7:16 PM: And here we go, the first of many Oscars for movies I've never seen, or really heard of. Did head-shaking Clooney just zing Jon Stewart with his "I'm proud to be out of touch?" comment? It wasn't nearly as funny as Sean Penn (complete with the roadkill on his head) ripping into Chris Rock last year.

7:50 PM: Sorry to duck out for a few moments, I was eating dinner. In the meantime, Hollywood showed us its dark side as we got our first evidence of a fix. Those animated badgers totally god robbed. Are you telling me that a short film about badgers got beaten by...anything? I find that very hard to believe. Clearly the Academy really is steeped in cronyism. Fix! Fix!
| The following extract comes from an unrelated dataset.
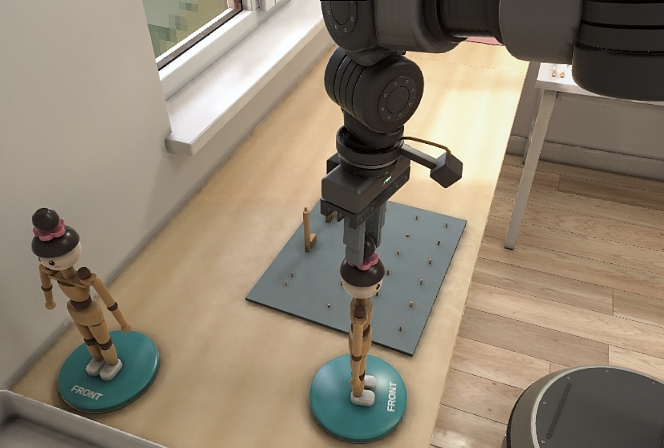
8:15 PM: And we just had our first Jon Stewart appearance in nearly half an hour. I guess after Chris Rock last year they want to make sure the host attracts the younger, hipper audience they're looking for without actually poking fun at any of the poor, rich, stuffy actors and actresses present.

8:20 PM: What exactly is that on Charlize Theron's shoulder? It looks like another dress on there.

8:25 PM: Is that a real fire on stage? Is there a chance that Charlize Theron's shoulder-dress will get caught in it? I have to say, I enjoyed Dolly Parton's upbeat number a little more than fire, people looking pensive and walking around slowly, and lyrics that may or may not be in English.

8:40 PM: Here we go, some good old-fashioned Hollywood self-congratulation! Remember the Stonecutters episode of the Simpsons where Homer learned that the Stonecutters society controls the world and, among other things, keeps the metric system down and the martians under wraps (as well as rigging every Oscar night, which we know is true from the Badger Atrocity)? Well here we learned that Hollywood actually caused the civil rights movement, the acceptance of people with AIDS, the impeaching of Richard Nixon, and every other radical thing that's happened in our country in the last 100 years. Jon Stewart made a little quip about how ridiculous this idea is, but I don't think he went far enough. Just hearing these people talk about what they do ("so-and-so describes his craft as blah blah blah") is completely tiresome. I think the movie industry is the only place where the employees so constantly and thoroughly try to convince themselves and others that what they do is so important and has such gravity that the Earth may indeed cease to spin on its axis if they don't show up for work.

9:15 PM: Wow, have these Oscars been a snoozefest or what? Just like the year in movies, this year's ceremony has been completely bereft of anything even remotely resembling a memorable event. Could somebody possibly shake things up somehow? Please?

9:55 PM: zzzz...zzz...wha?..huh?...Oh, it's John Travolta, even he couldn't weird things up enough to be entertaining. The rap group that won the music Oscar were amusing in their exuberance, but then they had to do the montage of people who died this year. That always has a way of bringing things down.

10:25 PM: And that's that. The gay cowboy movie didn't win, which was mildly surprising. Overall not a very eventful evening. Somehow it's not the same without Sean Penn's hair.